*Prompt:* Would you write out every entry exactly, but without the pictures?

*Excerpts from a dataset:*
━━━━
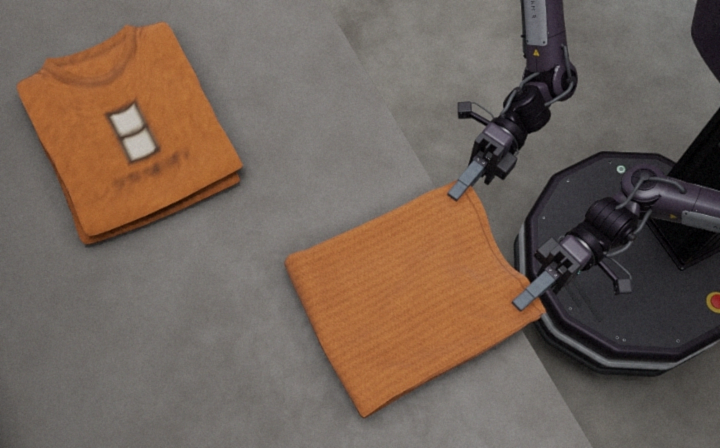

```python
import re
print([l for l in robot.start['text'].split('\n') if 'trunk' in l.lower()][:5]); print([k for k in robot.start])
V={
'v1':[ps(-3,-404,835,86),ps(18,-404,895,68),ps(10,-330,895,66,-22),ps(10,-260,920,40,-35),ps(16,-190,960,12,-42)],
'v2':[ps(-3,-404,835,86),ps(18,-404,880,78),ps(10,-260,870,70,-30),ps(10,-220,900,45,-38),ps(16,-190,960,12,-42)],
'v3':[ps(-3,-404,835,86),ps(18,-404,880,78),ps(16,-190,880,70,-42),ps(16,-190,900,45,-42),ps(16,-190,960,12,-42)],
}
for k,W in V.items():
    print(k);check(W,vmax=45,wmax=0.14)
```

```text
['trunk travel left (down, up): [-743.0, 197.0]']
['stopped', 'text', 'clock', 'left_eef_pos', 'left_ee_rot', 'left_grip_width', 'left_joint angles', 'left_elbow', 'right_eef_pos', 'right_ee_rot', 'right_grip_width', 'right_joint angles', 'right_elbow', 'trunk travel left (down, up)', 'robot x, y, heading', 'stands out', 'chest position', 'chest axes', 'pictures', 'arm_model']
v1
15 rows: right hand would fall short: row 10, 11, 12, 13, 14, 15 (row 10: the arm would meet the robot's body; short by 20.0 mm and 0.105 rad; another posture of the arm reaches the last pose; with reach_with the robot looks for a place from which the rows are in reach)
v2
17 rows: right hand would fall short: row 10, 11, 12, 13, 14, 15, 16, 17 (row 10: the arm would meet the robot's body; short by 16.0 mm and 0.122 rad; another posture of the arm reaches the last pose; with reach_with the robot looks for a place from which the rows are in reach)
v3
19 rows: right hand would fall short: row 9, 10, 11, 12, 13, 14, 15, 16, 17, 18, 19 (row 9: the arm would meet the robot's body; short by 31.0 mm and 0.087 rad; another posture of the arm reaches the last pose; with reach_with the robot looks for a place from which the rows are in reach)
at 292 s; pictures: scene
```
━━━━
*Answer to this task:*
```python
import re
print([l for l in robot.start['text'].split('\n') if 'trunk' in l.lower()][:5]); print([k for k in robot.start])
V={
'v1':[ps(-3,-404,835,86),ps(18,-404,895,68),ps(10,-330,895,66,-22),ps(10,-260,920,40,-35),ps(16,-190,960,12,-42)],
'v2':[ps(-3,-404,835,86),ps(18,-404,880,78),ps(10,-260,870,70,-30),ps(10,-220,900,45,-38),ps(16,-190,960,12,-42)],
'v3':[ps(-3,-404,835,86),ps(18,-404,880,78),ps(16,-190,880,70,-42),ps(16,-190,900,45,-42),ps(16,-190,960,12,-42)],
}
for k,W in V.items():
    print(k);check(W,vmax=45,wmax=0.14)
```

```text
['trunk travel left (down, up): [-743.0, 197.0]']
['stopped', 'text', 'clock', 'left_eef_pos', 'left_ee_rot', 'left_grip_width', 'left_joint angles', 'left_elbow', 'right_eef_pos', 'right_ee_rot', 'right_grip_width', 'right_joint angles', 'right_elbow', 'trunk travel left (down, up)', 'robot x, y, heading', 'stands out', 'chest position', 'chest axes', 'pictures', 'arm_model']
v1
15 rows: right hand would fall short: row 10, 11, 12, 13, 14, 15 (row 10: the arm would meet the robot's body; short by 20.0 mm and 0.105 rad; another posture of the arm reaches the last pose; with reach_with the robot looks for a place from which the rows are in reach)
v2
17 rows: right hand would fall short: row 10, 11, 12, 13, 14, 15, 16, 17 (row 10: the arm would meet the robot's body; short by 16.0 mm and 0.122 rad; another posture of the arm reaches the last pose; with reach_with the robot looks for a place from which the rows are in reach)
v3
19 rows: right hand would fall short: row 9, 10, 11, 12, 13, 14, 15, 16, 17, 18, 19 (row 9: the arm would meet the robot's body; short by 31.0 mm and 0.087 rad; another posture of the arm reaches the last pose; with reach_with the robot looks for a place from which the rows are in reach)
at 292 s; pictures: scene
```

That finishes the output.